This is the first article in a series dedicated to learning about umbilical cord blood stem cell storage. It aims to educate expectant parents by providing them a comprehensive guide to cord blood banking that will help them make an informed decision.
In the past few decades, researchers have discovered the powerful regenerative capability of human stem cells. Stem cells have the unique ability to create other cells and can be harnessed for use in various medical treatments.
The stem cells found in umbilical cord blood are especially useful for a number of reasons. Part I of this cord blood banking education series examines why umbilical cord blood stem cells are so valuable.
The placenta and umbilical cord feed your child nutrients throughout the pregnancy. Shortly after a child is born, the placenta detaches from the uterine wall and passes through the birthing canal. At this point, both the placenta and umbilical cord still contain a generous amount of blood that is rich in stem cells.
Traditionally, both the placenta and the umbilical cord would be discarded as a medical waste. However, this stem cell rich blood can be extracted and preserved for future medical use. Some parents also choose to save their child’s umbilical cord tissue.
Normal stem cells found in adults are very limited in the kinds of cells they can create. For example, a skin stem cell can only create skin cells and stem cells found in bone marrow can only create blood cells.

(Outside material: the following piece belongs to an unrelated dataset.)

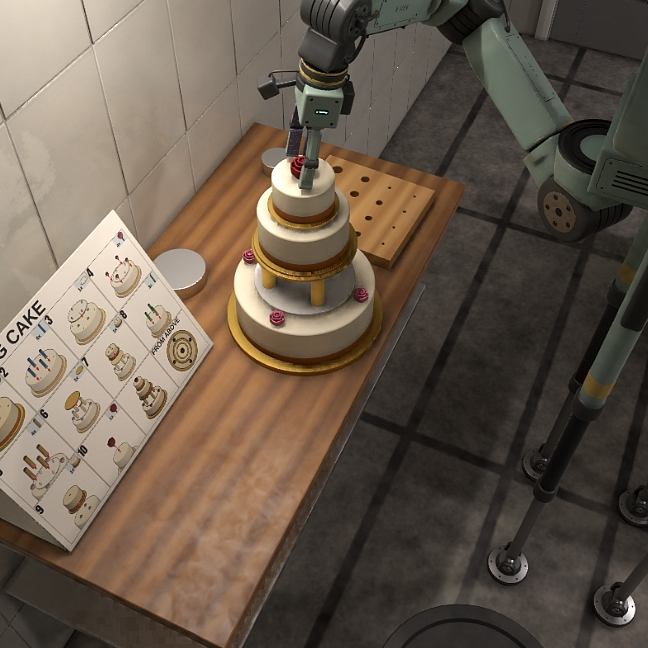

The stem cells in umbilical cord blood however are unique because they are multipotent stem cells. Multipotent cells are capable of transforming into various types of cells, for example skin cells, cardiac cells and optic cells. Researchers have discovered ways to manipulate umbilical cord blood stem cells into behaving in different ways. That means they can be used for a wide variety of medical treatments including repairing the immune system or restoring red blood cell generation capability.

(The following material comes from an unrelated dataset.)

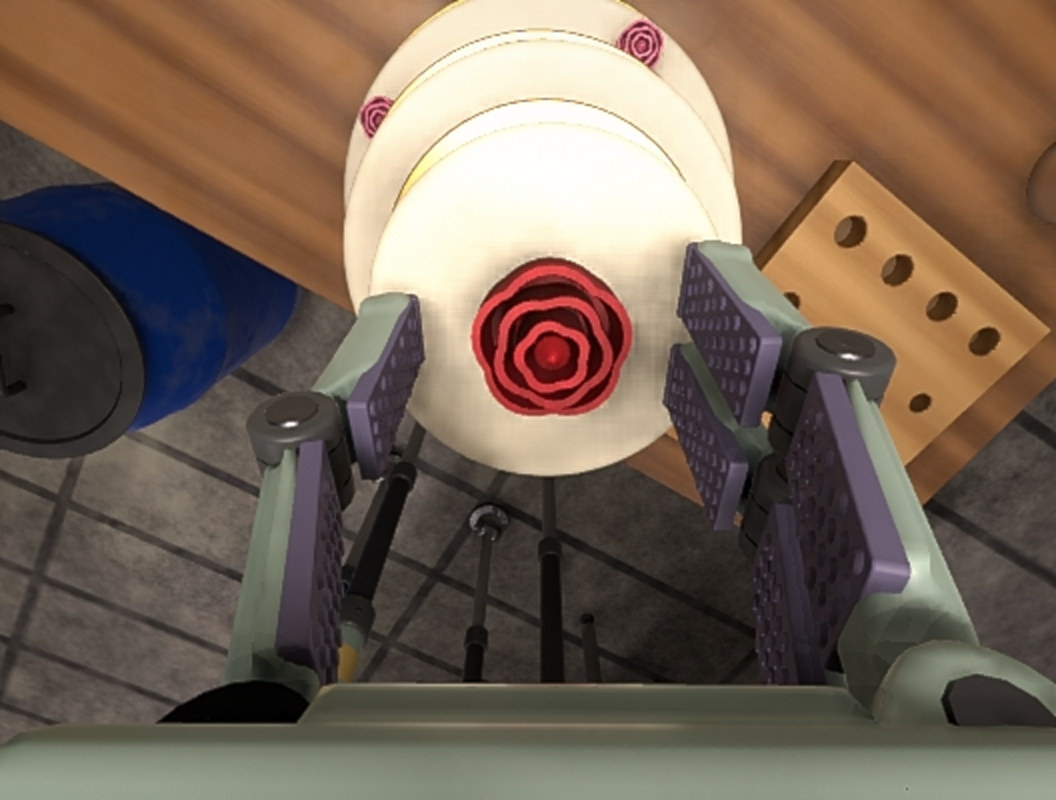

Umbilical cord stem cells are also very young and are less likely to trigger an immune system response from the recipient. One of the main problems with stem cell transplants is Graft Versus Host Disease, when a patient’s immune system rejects the donor’s stem cells. That is less likely to occur when using the very young stem cells found in umbilical cord blood.
For the same reason, it is easier to find donors-recipient matches for umbilical cord stem cells. Unlike some other types of stem cells, undeveloped stem cells can be transplanted between donors and recipients with a partial genetic match.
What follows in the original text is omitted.